The normally bustling streets of Gaza City were deserted late Tuesday. Fearing an Israeli ground operation, many residents from areas near the border moved to stay with relatives living deeper inside Gaza.

Israel intercepts 2 rockets

In southern Israel, hundreds of thousands of citizens were ordered to stay close to home because of the rockets. Israeli streets were also quieter in Tel Aviv and Jerusalem after attempted rocket strikes set off air-raid sirens in Israel's two largest cities. The Jerusalem municipality said it was opening special bomb shelters.

A Palestinian medic tends to an injured person into Gaza City's al-Shifa hospital following an Israeli air strike on July 08, 2014 . Israeli warplanes pounded Gaza with more than 50 strikes after Hamas militants fired scores of rockets over the border, dragging the two sides towards a major conflict. (Mohammed Abed/AFP/Getty Images)

Militants twice fired rockets at Tel Aviv, Israel's commercial capital, sending people scurrying for cover.

Both were intercepted by the "Iron Dome" rocket defence system, with the second shown on live TV, as a winding plume of smoke followed the interceptor into the black skies, culminating with a flash.

Late Tuesday, Hamas said it fired four rockets toward Jerusalem, and two distant booms were heard from the city's centre. Three rockets landed in the Jerusalem area, officials said, and police said there were no injuries.

The Israeli military said one rocket exploded in the northern Israeli city of Hadera, about 100 kilometres from Gaza, in the farthest distance a rocket from Gaza has reached so far. It caused no injuries, the army added. With its new reach, Hamas’s rockets now have an estimated 5 million people — more than half of Israel's population — in range.
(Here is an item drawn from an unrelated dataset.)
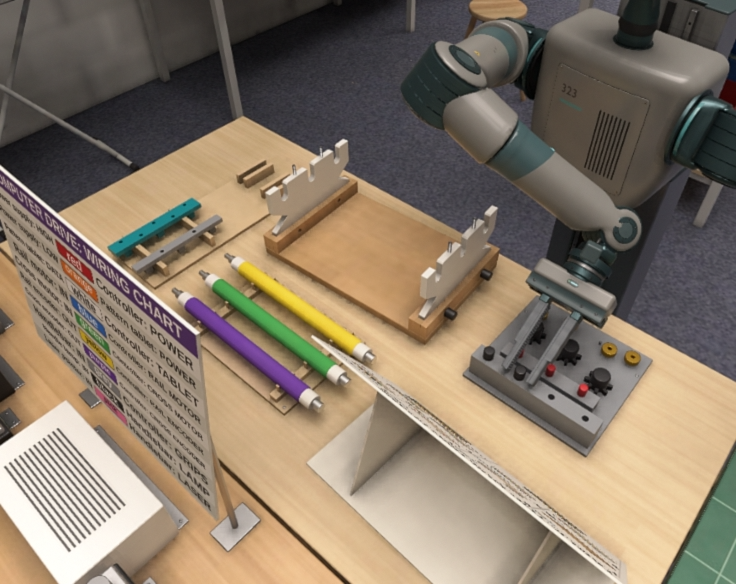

Hamas said it had used a new rocket called the R-160 after one of its leaders, Abdel Rantisi, who was killed last decade.

International community

Canadian Foreign Affairs Minister John Baird condemned the attacks by Hamas.
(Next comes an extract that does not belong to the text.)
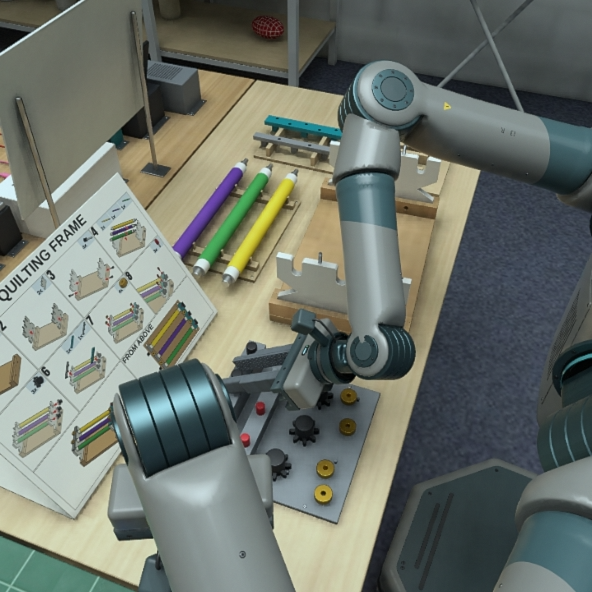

A member of Israeli security forces looks at the damage to a chicken farm from a rocket fired from Gaza Strip on July 7, 2014. About a dozen rockets were fired at Israel from Gaza overnight the military said. (Tsafrir Abayov/Associated Press)

Baird said in a statement that rocket attacks aimed at Tel Aviv and Jerusalem "prove that Hamas continues to target innocent civilians."

The U.S. State Department condemned the rocket fire on Israeli civilians, defended Israel's right to protect itself, and said it hoped Israel's "strong message" would deter further attacks. "But certainly, our preference is to de-escalate the situation on the ground," spokeswoman Jen Psaki said.

United Nations Secretary-General Ban Ki-moon, meanwhile, demanded an immediate halt to the rocket attacks, UN spokesman Stephane Dujarric said. While Arab League Chief Nabil Elaraby called for an emergency session of the UN Security Council to stop the violence.